Why? We don’t care about our own agency enough to become educated? We don’t want to be responsible? We are partial to being saved? On top of that, it is easy for us to revere people who take authoritative action and more difficult for us to honor those who help other people make decisions. Perhaps it’s an extension of patriarchal culture.

The surgical authority in the United States has started to see the forest for the trees. The American Congress of Obstetricians and Gynecologists (ACOG) recently released a statement (that made national news) announcing their intention to reduce cesarean surgery, especially primary (first) cesareans.

They said, much to the amusement of the natural childbirth community: 

“Evidence now shows that labor actually progresses slower than we thought in the past, so many women might just need a little more time to labor and deliver vaginally instead of moving to a cesarean delivery.”

Here we have a definite step in the right direction. Maybe even toward empowering someone else to make their own decision. Willingness to educate and wait, to respect a family’s decision about their care, is still far off.It would be great if physicians would exercise their fiduciary responsibility and refer their patients elsewhere for care they cannot or will not give. Women who want a vaginal breech delivery, a solid chance at a VBAC, an upright birth, or any other obstetrical rarity, should be politely sent to another practitioner who is comfortable with that. It is not your doctor or midwife’s job to bully you into the treatment they think is best. It is their job to take care of you and say so if they cannot.

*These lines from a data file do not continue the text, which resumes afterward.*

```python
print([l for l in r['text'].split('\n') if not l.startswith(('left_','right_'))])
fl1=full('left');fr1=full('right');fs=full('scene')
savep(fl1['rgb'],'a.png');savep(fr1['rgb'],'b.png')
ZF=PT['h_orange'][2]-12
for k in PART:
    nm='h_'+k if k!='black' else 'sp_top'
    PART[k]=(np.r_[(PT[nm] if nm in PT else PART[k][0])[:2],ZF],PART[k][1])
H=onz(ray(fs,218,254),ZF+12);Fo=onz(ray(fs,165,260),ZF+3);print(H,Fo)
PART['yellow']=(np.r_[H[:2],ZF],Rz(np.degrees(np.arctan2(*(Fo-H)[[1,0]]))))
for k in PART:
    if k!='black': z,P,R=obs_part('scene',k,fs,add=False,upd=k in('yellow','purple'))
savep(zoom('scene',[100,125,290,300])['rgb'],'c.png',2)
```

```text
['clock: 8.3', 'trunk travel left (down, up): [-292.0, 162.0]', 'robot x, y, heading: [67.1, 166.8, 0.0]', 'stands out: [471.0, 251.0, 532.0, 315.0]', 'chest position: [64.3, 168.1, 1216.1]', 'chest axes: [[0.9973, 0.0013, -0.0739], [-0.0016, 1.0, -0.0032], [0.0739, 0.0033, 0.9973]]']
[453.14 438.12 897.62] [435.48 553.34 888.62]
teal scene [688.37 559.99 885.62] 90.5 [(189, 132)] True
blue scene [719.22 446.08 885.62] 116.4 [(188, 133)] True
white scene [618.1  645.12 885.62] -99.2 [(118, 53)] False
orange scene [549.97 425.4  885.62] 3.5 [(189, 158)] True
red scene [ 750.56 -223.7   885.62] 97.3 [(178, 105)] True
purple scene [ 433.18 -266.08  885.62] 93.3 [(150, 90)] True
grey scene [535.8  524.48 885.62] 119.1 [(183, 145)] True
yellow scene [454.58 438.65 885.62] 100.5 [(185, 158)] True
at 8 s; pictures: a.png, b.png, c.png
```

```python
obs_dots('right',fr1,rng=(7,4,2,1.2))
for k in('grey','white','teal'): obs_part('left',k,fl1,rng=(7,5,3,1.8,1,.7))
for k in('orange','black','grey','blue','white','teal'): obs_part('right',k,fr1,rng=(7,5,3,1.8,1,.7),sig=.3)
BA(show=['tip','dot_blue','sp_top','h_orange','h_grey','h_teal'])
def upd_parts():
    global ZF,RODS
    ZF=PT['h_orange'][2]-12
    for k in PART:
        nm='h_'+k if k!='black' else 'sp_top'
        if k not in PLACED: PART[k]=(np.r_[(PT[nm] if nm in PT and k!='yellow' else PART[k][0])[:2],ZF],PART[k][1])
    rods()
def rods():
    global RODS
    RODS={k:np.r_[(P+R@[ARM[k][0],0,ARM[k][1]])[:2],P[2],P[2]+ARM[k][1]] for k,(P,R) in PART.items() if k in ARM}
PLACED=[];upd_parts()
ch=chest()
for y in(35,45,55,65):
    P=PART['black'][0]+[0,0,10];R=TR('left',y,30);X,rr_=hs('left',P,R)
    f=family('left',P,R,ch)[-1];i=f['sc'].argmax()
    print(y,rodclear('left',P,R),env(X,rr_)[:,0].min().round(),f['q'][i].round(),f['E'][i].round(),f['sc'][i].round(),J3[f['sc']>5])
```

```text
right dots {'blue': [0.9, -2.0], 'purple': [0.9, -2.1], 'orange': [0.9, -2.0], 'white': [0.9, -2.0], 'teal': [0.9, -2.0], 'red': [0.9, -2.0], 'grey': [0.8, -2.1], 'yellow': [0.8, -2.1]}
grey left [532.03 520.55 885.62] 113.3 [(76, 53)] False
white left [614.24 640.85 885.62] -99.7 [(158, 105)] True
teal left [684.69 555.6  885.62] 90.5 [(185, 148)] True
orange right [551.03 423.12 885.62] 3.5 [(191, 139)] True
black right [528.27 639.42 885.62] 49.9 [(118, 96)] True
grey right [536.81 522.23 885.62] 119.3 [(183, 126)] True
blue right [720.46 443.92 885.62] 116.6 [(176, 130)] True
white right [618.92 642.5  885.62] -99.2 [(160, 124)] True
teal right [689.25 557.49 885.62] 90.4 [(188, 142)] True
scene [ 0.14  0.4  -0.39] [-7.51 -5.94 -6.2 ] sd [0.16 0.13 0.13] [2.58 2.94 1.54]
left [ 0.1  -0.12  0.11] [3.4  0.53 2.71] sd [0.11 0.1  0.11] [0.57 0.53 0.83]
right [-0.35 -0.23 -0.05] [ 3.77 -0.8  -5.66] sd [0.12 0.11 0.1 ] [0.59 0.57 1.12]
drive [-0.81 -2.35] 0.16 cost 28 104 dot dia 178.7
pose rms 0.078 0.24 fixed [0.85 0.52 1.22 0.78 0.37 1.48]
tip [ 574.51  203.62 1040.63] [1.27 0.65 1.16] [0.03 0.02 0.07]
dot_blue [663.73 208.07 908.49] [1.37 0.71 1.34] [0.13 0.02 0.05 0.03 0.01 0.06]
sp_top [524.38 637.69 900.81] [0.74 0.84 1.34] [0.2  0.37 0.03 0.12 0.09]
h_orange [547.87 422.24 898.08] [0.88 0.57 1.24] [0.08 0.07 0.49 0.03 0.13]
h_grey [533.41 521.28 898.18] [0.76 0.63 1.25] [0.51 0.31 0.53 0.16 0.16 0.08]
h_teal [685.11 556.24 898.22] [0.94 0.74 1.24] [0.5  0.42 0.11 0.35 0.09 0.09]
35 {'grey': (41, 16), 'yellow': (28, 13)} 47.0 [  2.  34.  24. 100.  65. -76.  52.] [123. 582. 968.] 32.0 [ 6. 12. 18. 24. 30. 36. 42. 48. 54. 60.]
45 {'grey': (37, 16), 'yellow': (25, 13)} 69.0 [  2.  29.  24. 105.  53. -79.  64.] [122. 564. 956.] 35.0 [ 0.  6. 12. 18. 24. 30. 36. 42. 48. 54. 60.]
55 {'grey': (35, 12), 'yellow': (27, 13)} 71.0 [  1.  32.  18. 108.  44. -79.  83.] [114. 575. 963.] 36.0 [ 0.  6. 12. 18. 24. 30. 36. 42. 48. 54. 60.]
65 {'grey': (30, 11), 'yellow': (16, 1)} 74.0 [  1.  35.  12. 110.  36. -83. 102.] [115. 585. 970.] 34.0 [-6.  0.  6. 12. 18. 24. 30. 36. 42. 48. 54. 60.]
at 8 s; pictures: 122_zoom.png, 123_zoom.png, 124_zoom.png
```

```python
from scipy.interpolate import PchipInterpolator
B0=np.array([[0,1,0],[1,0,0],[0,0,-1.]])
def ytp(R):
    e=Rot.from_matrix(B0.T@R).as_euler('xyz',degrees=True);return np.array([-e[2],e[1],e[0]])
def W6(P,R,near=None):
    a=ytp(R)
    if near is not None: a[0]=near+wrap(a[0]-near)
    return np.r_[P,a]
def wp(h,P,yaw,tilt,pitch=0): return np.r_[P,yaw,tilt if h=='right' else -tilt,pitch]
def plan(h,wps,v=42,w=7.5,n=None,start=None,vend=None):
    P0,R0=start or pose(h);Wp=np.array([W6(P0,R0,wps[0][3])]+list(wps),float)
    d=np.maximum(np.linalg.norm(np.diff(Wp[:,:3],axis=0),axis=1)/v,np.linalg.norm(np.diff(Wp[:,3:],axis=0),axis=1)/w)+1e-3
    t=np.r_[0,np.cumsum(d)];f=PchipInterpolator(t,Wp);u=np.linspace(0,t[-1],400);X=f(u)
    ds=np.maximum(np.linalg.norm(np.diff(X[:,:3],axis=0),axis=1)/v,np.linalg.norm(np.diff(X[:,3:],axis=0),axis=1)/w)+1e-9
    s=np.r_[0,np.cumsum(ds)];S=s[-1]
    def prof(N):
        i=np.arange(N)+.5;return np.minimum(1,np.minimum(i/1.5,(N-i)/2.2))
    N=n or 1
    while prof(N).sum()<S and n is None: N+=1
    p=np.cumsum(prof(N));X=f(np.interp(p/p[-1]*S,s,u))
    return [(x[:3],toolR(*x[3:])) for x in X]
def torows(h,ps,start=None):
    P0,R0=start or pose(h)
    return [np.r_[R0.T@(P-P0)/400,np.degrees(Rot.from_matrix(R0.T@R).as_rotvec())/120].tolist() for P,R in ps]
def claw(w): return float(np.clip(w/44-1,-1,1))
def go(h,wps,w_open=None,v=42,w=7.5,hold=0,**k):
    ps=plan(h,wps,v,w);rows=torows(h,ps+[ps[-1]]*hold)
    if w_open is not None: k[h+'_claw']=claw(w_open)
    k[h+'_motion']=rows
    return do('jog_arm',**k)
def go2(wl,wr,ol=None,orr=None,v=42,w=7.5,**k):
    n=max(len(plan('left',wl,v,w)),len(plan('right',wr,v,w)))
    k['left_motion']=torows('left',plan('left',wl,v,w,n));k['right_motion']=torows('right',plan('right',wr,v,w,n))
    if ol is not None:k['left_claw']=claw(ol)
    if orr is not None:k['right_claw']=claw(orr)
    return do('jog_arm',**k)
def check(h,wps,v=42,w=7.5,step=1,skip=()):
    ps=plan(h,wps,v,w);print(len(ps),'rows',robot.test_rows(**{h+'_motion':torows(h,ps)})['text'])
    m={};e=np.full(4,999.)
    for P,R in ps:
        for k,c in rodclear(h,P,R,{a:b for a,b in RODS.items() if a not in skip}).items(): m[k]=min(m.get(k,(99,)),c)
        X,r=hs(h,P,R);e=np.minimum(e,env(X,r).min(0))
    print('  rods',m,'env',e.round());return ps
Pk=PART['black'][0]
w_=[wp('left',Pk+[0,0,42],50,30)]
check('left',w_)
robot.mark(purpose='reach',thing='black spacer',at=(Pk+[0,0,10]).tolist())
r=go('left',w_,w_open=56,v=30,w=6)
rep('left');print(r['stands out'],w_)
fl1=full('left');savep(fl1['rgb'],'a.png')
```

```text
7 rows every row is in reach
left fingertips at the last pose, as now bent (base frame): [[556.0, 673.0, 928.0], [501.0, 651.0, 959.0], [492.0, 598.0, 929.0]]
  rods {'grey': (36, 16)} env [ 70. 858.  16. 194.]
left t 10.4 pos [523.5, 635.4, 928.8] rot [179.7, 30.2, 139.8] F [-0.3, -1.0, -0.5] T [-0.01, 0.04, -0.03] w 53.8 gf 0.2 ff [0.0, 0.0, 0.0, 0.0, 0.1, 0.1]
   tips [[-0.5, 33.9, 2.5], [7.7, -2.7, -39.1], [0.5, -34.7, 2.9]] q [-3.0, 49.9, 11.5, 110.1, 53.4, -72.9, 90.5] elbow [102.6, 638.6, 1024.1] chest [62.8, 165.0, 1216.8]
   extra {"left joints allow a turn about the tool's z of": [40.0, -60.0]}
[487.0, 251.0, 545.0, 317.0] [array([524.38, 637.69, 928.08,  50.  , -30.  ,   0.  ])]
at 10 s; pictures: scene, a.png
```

A real care provider would help you make an informed decision. Not pull the dead baby card. Not say “It’s up to you but….blah…blah…brain damage.”

Women and their partners need to do their part to educate themselves about birth ahead of time and to be willing to make decisions for themselves. At the very least, a pregnant woman should know enough and feel confident enough to be able to make an informed decision about choosing her care provider. Who would you believe? A care provider in line with your needs and desires, who you really trust, makes all the difference.